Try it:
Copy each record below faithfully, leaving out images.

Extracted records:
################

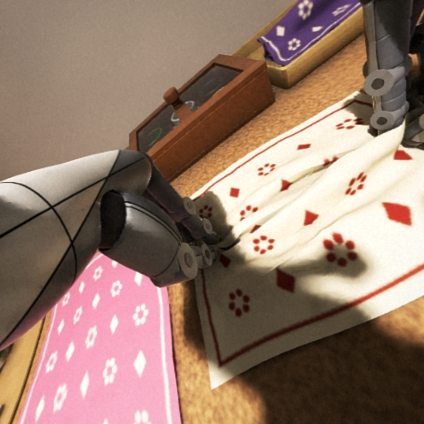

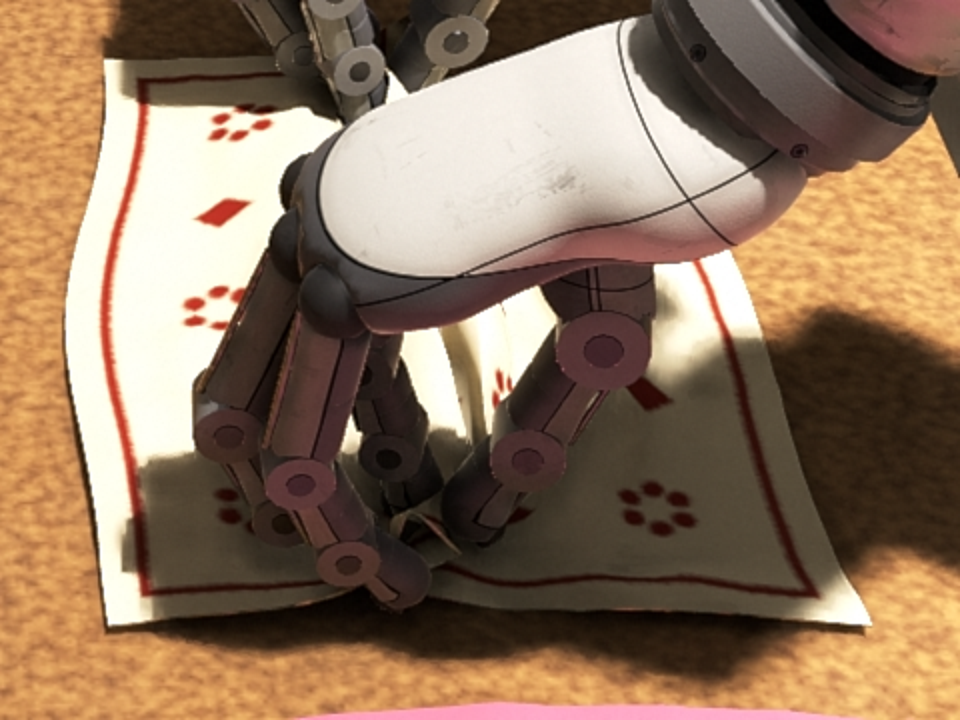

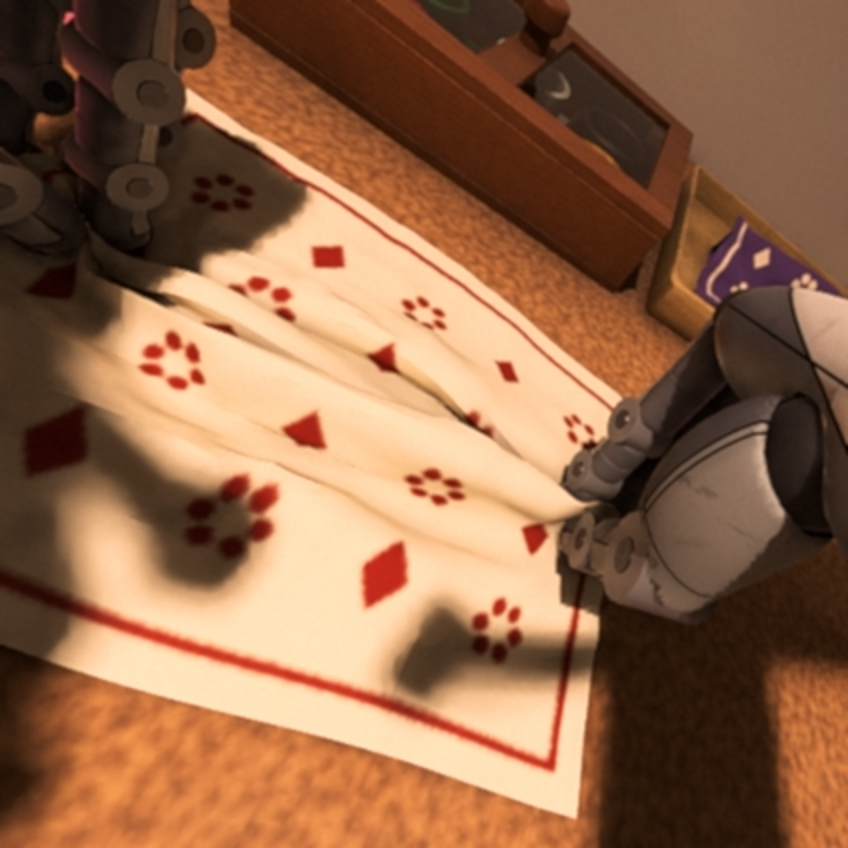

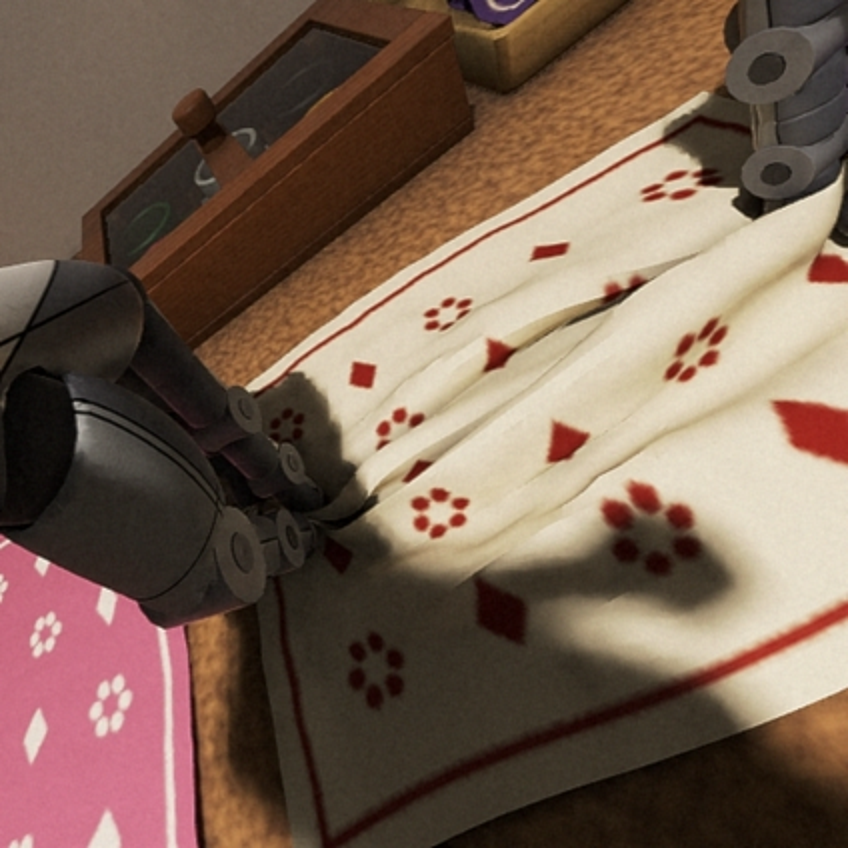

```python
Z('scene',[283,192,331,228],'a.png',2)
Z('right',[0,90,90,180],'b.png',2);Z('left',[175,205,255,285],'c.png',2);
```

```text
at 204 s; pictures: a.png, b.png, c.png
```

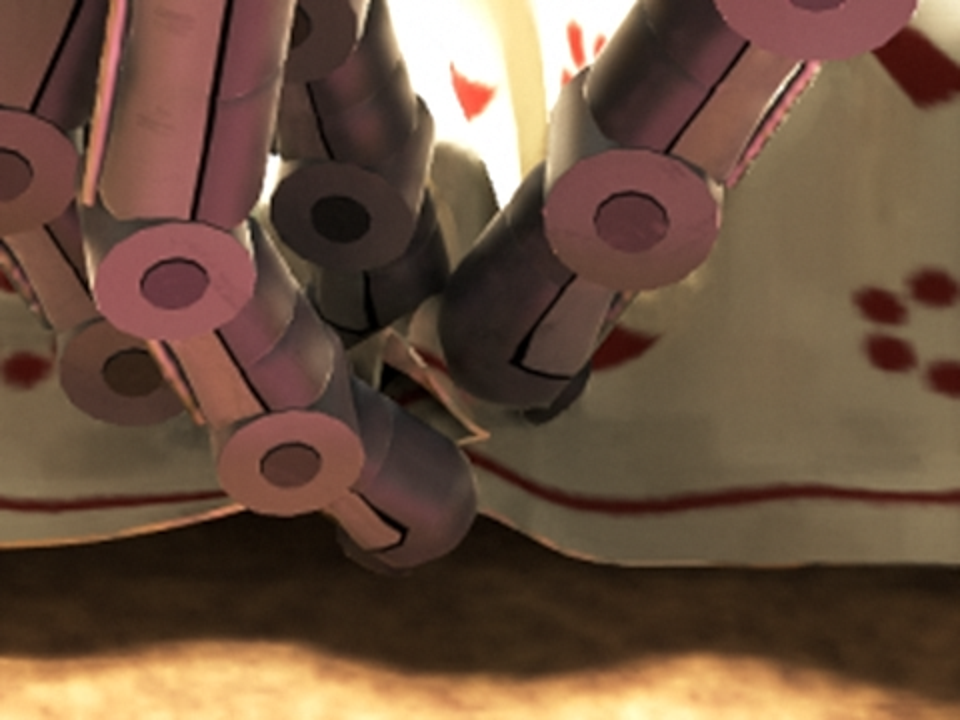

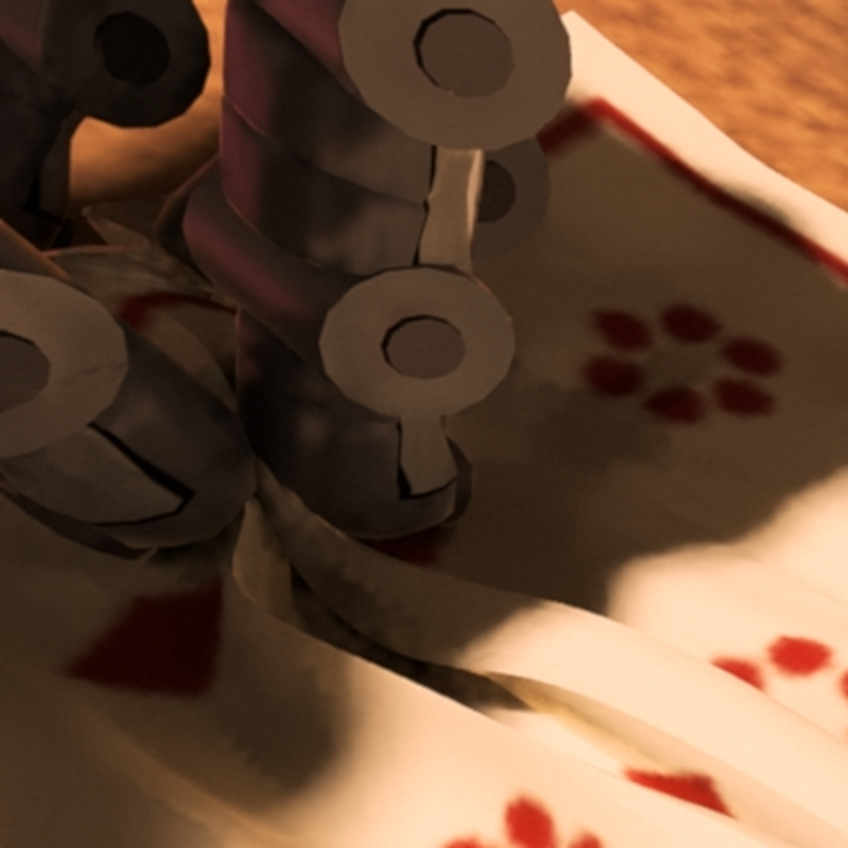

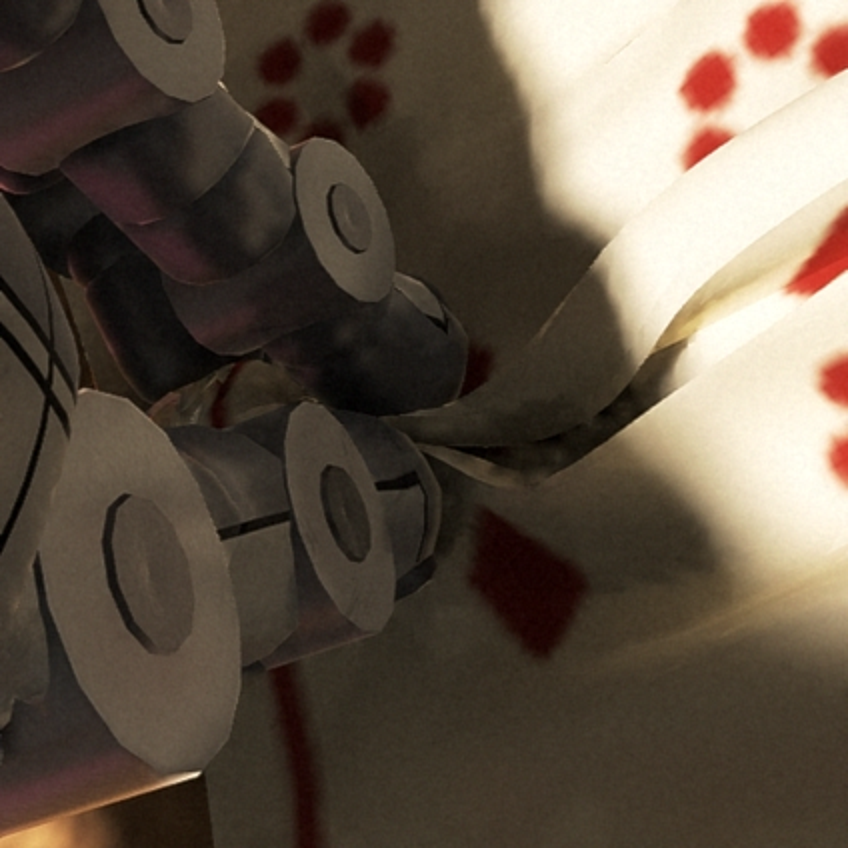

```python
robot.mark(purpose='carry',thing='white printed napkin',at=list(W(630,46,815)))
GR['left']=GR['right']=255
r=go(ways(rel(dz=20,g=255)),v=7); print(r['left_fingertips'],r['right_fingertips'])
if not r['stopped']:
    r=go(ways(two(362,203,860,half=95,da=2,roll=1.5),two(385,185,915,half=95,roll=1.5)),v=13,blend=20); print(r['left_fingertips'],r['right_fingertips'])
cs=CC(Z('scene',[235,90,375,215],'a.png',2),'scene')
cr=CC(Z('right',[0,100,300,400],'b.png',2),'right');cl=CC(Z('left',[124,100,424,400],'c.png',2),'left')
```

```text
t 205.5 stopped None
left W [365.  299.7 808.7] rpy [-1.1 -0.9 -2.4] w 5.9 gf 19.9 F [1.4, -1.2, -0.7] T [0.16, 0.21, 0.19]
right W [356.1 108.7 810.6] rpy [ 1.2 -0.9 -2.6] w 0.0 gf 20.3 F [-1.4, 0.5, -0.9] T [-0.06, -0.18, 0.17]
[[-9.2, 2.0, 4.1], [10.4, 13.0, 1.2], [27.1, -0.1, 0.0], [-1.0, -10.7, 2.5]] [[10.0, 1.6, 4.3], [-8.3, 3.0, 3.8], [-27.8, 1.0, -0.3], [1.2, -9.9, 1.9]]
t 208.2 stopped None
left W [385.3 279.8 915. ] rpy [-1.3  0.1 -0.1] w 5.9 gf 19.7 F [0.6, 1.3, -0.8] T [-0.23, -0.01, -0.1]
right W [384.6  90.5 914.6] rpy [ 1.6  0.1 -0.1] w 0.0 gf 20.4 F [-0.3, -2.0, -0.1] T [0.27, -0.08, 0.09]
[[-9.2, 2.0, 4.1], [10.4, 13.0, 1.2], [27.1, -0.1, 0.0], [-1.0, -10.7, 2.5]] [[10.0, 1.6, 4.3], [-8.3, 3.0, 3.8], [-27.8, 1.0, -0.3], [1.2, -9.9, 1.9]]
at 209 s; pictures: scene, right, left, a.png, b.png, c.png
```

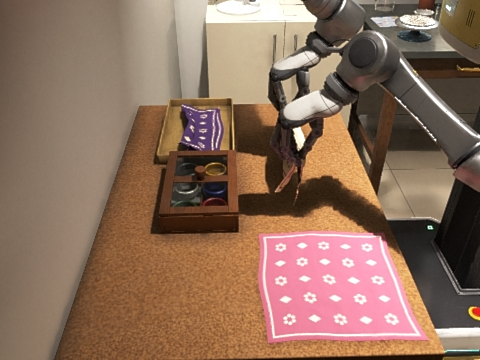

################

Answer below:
```python
Z('scene',[283,192,331,228],'a.png',2)
Z('right',[0,90,90,180],'b.png',2);Z('left',[175,205,255,285],'c.png',2);
```

```text
at 204 s; pictures: a.png, b.png, c.png
```




```python
robot.mark(purpose='carry',thing='white printed napkin',at=list(W(630,46,815)))
GR['left']=GR['right']=255
r=go(ways(rel(dz=20,g=255)),v=7); print(r['left_fingertips'],r['right_fingertips'])
if not r['stopped']:
    r=go(ways(two(362,203,860,half=95,da=2,roll=1.5),two(385,185,915,half=95,roll=1.5)),v=13,blend=20); print(r['left_fingertips'],r['right_fingertips'])
cs=CC(Z('scene',[235,90,375,215],'a.png',2),'scene')
cr=CC(Z('right',[0,100,300,400],'b.png',2),'right');cl=CC(Z('left',[124,100,424,400],'c.png',2),'left')
```

```text
t 205.5 stopped None
left W [365.  299.7 808.7] rpy [-1.1 -0.9 -2.4] w 5.9 gf 19.9 F [1.4, -1.2, -0.7] T [0.16, 0.21, 0.19]
right W [356.1 108.7 810.6] rpy [ 1.2 -0.9 -2.6] w 0.0 gf 20.3 F [-1.4, 0.5, -0.9] T [-0.06, -0.18, 0.17]
[[-9.2, 2.0, 4.1], [10.4, 13.0, 1.2], [27.1, -0.1, 0.0], [-1.0, -10.7, 2.5]] [[10.0, 1.6, 4.3], [-8.3, 3.0, 3.8], [-27.8, 1.0, -0.3], [1.2, -9.9, 1.9]]
t 208.2 stopped None
left W [385.3 279.8 915. ] rpy [-1.3  0.1 -0.1] w 5.9 gf 19.7 F [0.6, 1.3, -0.8] T [-0.23, -0.01, -0.1]
right W [384.6  90.5 914.6] rpy [ 1.6  0.1 -0.1] w 0.0 gf 20.4 F [-0.3, -2.0, -0.1] T [0.27, -0.08, 0.09]
[[-9.2, 2.0, 4.1], [10.4, 13.0, 1.2], [27.1, -0.1, 0.0], [-1.0, -10.7, 2.5]] [[10.0, 1.6, 4.3], [-8.3, 3.0, 3.8], [-27.8, 1.0, -0.3], [1.2, -9.9, 1.9]]
at 209 s; pictures: scene, right, left, a.png, b.png, c.png
```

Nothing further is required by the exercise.